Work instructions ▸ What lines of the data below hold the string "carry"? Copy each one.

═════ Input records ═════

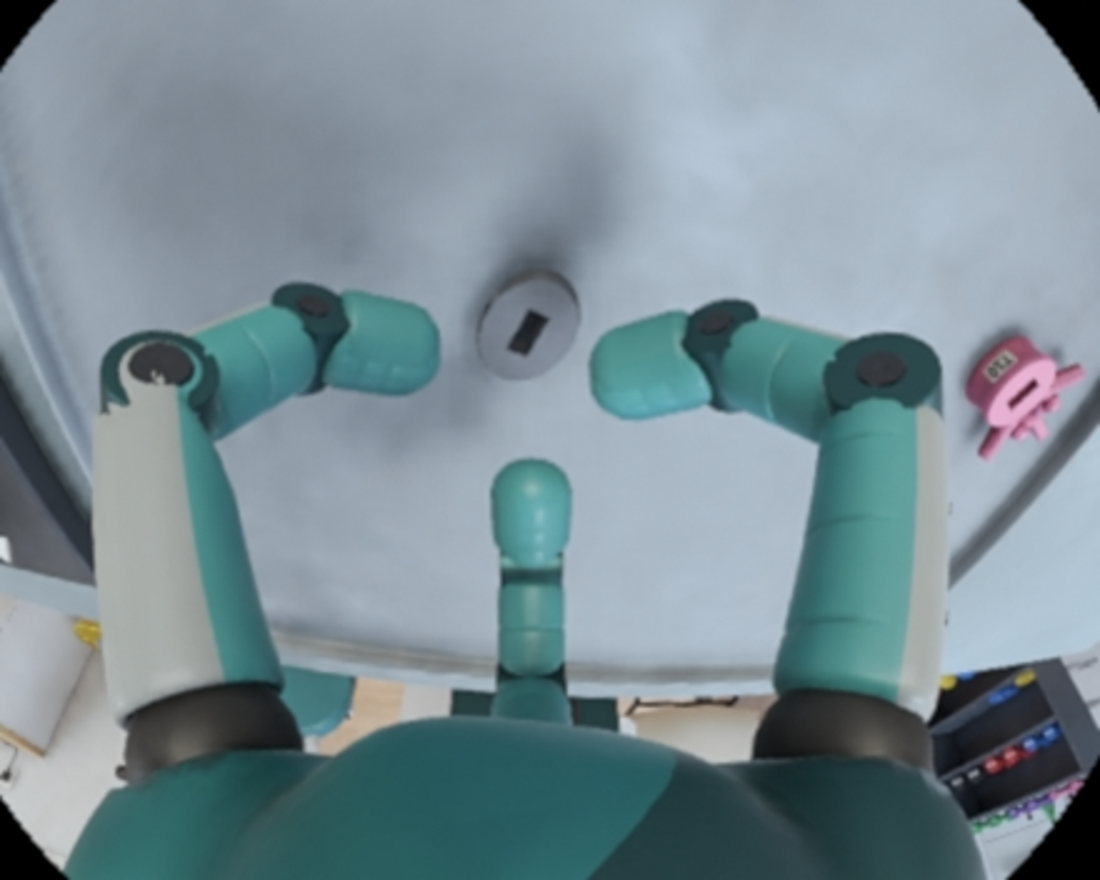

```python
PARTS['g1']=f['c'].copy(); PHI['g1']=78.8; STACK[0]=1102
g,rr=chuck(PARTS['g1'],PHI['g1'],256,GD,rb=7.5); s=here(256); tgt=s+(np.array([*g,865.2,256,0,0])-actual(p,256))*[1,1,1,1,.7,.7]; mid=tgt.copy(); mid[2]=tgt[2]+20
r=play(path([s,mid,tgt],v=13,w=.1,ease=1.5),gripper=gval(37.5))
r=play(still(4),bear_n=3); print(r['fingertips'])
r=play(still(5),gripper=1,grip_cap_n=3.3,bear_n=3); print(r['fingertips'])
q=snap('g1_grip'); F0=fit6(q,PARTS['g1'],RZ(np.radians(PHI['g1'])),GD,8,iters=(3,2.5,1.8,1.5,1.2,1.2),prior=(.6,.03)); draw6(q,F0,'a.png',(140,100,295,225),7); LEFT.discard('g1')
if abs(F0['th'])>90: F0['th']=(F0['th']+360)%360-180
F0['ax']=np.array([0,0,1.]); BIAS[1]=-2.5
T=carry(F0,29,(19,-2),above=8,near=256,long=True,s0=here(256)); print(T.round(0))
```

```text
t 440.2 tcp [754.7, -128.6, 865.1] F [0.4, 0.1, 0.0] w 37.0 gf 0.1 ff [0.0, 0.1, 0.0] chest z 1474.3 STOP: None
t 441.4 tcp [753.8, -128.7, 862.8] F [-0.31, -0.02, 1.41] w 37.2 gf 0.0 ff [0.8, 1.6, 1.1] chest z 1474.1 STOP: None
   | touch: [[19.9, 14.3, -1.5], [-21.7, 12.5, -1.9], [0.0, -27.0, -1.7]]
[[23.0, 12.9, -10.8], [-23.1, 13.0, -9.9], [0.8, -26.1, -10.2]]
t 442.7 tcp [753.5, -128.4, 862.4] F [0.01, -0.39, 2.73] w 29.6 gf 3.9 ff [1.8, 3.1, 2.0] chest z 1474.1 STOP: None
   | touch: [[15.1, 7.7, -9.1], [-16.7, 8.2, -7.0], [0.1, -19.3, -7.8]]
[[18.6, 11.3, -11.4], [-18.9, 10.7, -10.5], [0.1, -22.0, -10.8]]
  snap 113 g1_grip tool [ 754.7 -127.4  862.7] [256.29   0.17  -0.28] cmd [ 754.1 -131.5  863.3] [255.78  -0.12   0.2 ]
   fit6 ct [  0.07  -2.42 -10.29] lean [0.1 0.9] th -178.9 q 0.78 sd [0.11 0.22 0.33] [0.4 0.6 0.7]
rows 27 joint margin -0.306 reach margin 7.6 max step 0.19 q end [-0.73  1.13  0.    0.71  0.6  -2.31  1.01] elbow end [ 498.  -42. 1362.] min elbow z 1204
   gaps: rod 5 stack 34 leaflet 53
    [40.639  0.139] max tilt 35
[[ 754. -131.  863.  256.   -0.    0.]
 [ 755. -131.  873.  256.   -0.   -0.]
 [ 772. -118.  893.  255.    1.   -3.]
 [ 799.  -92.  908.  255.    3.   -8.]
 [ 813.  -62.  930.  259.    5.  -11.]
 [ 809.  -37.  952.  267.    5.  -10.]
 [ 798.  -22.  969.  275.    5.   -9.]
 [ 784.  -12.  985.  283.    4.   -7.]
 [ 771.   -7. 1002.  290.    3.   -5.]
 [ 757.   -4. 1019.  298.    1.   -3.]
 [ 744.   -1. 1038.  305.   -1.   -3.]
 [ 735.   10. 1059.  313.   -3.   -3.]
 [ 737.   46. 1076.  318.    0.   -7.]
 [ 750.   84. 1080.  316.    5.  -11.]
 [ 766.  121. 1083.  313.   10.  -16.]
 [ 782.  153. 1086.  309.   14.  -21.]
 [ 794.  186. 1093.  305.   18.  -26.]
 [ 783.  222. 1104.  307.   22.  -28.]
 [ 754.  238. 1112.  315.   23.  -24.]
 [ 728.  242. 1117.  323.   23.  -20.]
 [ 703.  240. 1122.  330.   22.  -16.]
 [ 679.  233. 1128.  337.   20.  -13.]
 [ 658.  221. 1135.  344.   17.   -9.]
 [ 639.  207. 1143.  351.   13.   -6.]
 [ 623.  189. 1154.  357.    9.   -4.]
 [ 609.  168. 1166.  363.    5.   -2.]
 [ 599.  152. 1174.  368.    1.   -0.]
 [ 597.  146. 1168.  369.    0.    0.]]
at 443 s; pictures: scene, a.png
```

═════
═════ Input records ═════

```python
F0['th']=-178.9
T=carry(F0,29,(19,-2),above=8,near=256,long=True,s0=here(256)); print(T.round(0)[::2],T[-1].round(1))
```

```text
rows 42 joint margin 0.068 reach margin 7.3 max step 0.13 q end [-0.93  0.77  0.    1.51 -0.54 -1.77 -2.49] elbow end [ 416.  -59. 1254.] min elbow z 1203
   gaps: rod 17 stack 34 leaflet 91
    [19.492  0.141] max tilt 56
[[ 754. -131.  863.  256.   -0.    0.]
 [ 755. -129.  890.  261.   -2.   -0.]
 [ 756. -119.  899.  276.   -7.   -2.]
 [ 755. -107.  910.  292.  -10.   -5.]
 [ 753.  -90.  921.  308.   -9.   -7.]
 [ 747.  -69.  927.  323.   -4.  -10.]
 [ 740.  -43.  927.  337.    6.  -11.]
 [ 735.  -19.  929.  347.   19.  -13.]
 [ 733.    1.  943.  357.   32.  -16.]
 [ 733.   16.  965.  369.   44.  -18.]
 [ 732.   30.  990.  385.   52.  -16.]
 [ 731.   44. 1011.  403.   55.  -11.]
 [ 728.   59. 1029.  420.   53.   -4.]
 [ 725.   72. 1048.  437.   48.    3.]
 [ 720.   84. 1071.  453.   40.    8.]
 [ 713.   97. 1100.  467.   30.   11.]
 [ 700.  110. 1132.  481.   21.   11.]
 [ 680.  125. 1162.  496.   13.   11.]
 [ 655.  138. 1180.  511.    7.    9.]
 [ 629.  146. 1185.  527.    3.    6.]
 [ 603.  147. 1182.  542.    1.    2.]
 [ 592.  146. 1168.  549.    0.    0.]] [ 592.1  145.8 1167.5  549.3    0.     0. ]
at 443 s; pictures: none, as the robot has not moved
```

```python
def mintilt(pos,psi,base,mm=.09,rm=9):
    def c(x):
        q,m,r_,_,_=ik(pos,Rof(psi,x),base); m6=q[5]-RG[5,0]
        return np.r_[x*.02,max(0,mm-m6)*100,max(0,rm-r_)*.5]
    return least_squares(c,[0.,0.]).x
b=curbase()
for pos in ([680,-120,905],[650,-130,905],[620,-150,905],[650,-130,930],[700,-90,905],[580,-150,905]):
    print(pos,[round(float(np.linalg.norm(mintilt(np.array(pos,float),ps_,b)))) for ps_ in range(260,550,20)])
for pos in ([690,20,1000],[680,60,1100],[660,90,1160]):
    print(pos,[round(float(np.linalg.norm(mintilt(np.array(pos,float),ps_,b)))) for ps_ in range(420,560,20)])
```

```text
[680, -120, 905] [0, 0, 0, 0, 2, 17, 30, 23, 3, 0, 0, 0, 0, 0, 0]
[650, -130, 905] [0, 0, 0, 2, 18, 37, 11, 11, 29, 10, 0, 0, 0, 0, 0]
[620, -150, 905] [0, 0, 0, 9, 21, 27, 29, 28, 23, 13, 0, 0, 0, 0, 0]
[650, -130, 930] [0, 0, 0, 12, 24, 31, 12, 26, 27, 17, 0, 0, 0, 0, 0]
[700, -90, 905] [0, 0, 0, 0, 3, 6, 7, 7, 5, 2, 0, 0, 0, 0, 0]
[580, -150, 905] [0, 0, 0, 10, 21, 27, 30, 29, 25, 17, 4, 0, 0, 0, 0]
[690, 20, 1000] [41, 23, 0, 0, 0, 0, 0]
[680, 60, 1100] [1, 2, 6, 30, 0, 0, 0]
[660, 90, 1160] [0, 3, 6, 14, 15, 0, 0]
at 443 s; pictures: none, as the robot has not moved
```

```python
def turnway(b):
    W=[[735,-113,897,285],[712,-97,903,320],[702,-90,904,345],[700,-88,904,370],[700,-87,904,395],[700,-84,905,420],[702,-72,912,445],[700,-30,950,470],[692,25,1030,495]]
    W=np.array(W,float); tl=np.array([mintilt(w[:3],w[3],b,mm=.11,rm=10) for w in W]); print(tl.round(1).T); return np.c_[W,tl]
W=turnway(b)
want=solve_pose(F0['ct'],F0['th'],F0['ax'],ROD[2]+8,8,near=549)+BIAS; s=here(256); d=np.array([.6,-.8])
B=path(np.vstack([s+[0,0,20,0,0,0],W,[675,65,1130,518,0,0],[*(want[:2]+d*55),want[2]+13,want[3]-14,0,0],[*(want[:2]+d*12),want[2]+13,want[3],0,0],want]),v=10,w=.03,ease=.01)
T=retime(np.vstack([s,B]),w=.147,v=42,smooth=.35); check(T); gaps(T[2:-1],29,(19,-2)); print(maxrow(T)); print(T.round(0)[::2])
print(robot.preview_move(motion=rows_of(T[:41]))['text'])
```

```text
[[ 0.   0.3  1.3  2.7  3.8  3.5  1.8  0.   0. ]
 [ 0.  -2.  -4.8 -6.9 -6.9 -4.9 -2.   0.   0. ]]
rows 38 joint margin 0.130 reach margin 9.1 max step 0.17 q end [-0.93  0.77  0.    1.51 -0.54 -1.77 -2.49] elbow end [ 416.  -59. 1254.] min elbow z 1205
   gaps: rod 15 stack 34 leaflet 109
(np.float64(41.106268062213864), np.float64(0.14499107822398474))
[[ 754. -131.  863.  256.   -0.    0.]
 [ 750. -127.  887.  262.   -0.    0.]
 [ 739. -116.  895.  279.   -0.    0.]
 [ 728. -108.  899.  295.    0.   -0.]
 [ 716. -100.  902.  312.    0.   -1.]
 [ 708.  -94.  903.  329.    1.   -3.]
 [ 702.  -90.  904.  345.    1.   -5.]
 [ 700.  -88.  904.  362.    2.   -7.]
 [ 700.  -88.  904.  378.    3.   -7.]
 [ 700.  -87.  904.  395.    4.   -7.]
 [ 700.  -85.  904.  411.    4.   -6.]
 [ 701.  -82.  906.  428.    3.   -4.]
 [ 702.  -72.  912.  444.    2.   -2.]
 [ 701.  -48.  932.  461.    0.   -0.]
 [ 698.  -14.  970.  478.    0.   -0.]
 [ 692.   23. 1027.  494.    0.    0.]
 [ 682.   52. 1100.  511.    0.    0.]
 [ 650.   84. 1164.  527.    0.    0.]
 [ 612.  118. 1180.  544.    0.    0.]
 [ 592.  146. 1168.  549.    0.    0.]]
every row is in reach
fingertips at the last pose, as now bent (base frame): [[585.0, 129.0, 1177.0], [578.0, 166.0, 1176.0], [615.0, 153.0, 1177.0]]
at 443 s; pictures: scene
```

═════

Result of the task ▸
T=carry(F0,29,(19,-2),above=8,near=256,long=True,s0=here(256)); print(T.round(0))
T=carry(F0,29,(19,-2),above=8,near=256,long=True,s0=here(256)); print(T.round(0)[::2],T[-1].round(1))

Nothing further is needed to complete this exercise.